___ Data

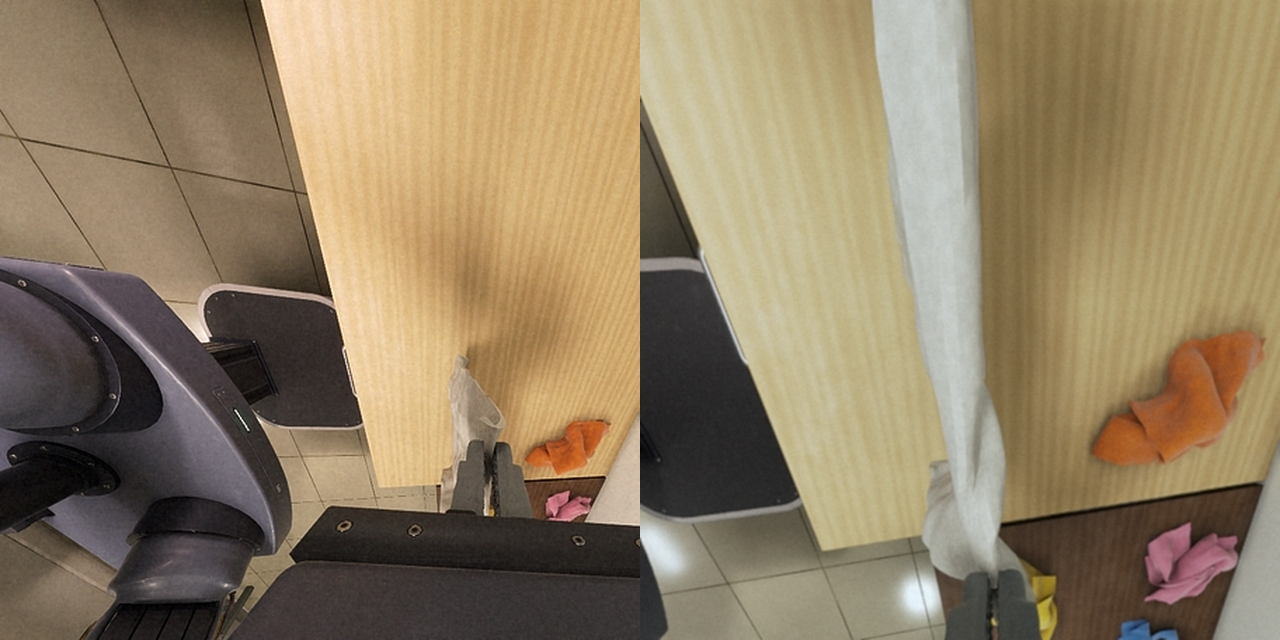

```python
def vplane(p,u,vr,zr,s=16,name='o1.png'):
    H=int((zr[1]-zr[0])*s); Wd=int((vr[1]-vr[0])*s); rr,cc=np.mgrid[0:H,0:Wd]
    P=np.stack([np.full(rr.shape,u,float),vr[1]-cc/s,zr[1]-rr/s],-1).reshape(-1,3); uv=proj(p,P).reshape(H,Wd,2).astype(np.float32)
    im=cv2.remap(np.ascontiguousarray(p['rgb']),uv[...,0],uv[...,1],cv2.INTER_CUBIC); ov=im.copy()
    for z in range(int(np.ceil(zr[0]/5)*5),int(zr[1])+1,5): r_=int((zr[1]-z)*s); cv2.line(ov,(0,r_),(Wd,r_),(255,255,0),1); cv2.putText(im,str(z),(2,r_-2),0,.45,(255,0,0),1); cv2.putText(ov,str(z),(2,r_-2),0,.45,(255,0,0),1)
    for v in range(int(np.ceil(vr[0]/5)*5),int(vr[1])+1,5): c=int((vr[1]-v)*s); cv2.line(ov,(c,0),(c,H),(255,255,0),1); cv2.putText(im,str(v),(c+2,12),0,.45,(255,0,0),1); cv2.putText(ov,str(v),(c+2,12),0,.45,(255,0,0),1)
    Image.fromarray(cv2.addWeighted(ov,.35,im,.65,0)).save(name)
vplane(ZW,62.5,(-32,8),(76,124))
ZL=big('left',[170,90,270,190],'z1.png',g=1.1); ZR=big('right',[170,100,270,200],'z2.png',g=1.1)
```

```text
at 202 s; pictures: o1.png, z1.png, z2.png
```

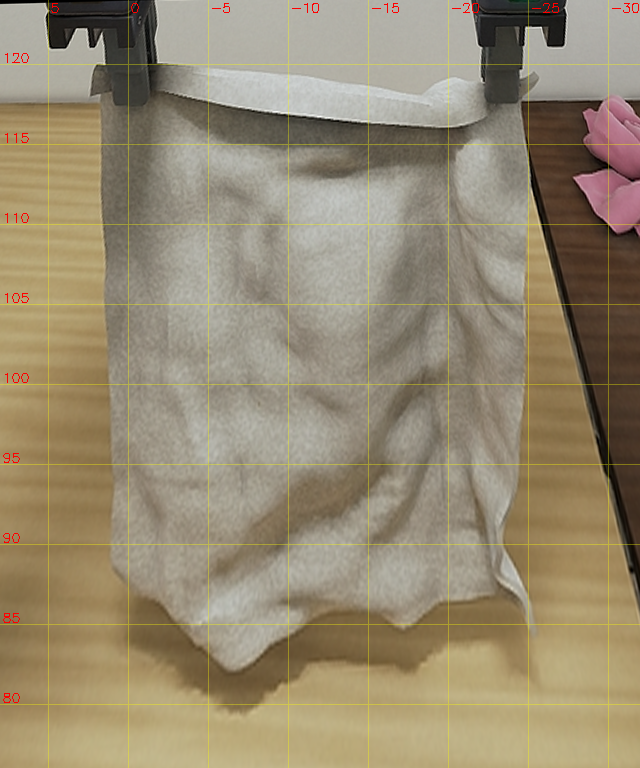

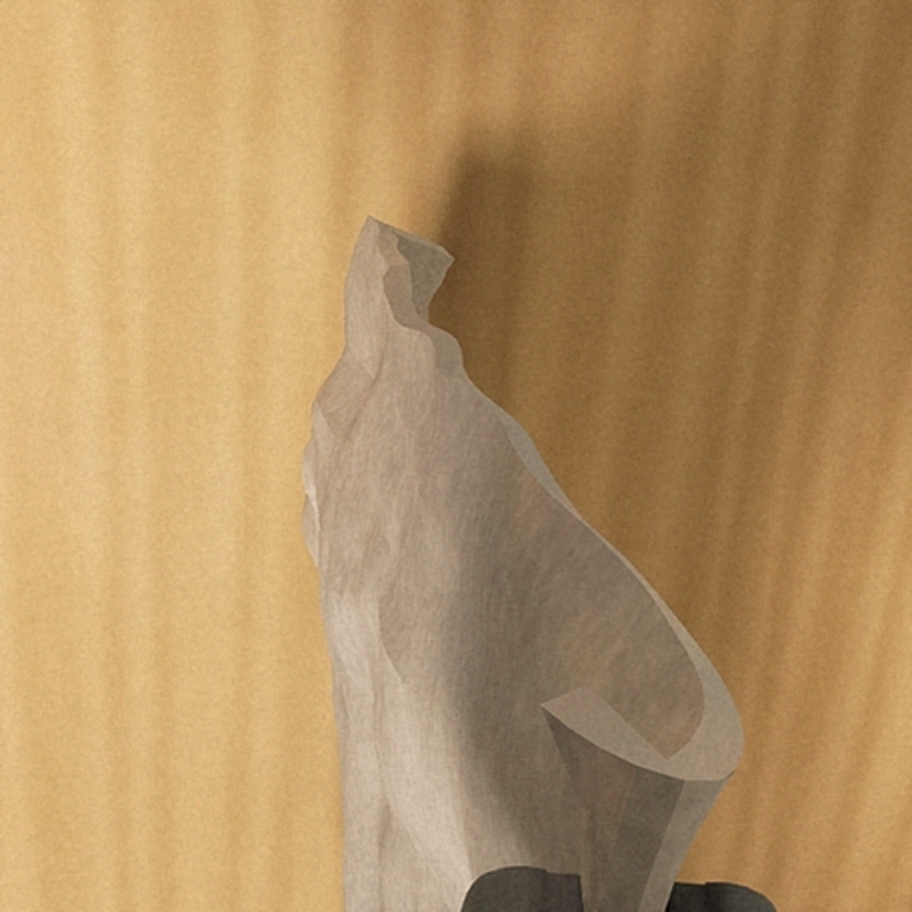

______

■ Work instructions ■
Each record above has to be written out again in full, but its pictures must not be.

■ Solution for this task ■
```python
def vplane(p,u,vr,zr,s=16,name='o1.png'):
    H=int((zr[1]-zr[0])*s); Wd=int((vr[1]-vr[0])*s); rr,cc=np.mgrid[0:H,0:Wd]
    P=np.stack([np.full(rr.shape,u,float),vr[1]-cc/s,zr[1]-rr/s],-1).reshape(-1,3); uv=proj(p,P).reshape(H,Wd,2).astype(np.float32)
    im=cv2.remap(np.ascontiguousarray(p['rgb']),uv[...,0],uv[...,1],cv2.INTER_CUBIC); ov=im.copy()
    for z in range(int(np.ceil(zr[0]/5)*5),int(zr[1])+1,5): r_=int((zr[1]-z)*s); cv2.line(ov,(0,r_),(Wd,r_),(255,255,0),1); cv2.putText(im,str(z),(2,r_-2),0,.45,(255,0,0),1); cv2.putText(ov,str(z),(2,r_-2),0,.45,(255,0,0),1)
    for v in range(int(np.ceil(vr[0]/5)*5),int(vr[1])+1,5): c=int((vr[1]-v)*s); cv2.line(ov,(c,0),(c,H),(255,255,0),1); cv2.putText(im,str(v),(c+2,12),0,.45,(255,0,0),1); cv2.putText(ov,str(v),(c+2,12),0,.45,(255,0,0),1)
    Image.fromarray(cv2.addWeighted(ov,.35,im,.65,0)).save(name)
vplane(ZW,62.5,(-32,8),(76,124))
ZL=big('left',[170,90,270,190],'z1.png',g=1.1); ZR=big('right',[170,100,270,200],'z2.png',g=1.1)
```

```text
at 202 s; pictures: o1.png, z1.png, z2.png
```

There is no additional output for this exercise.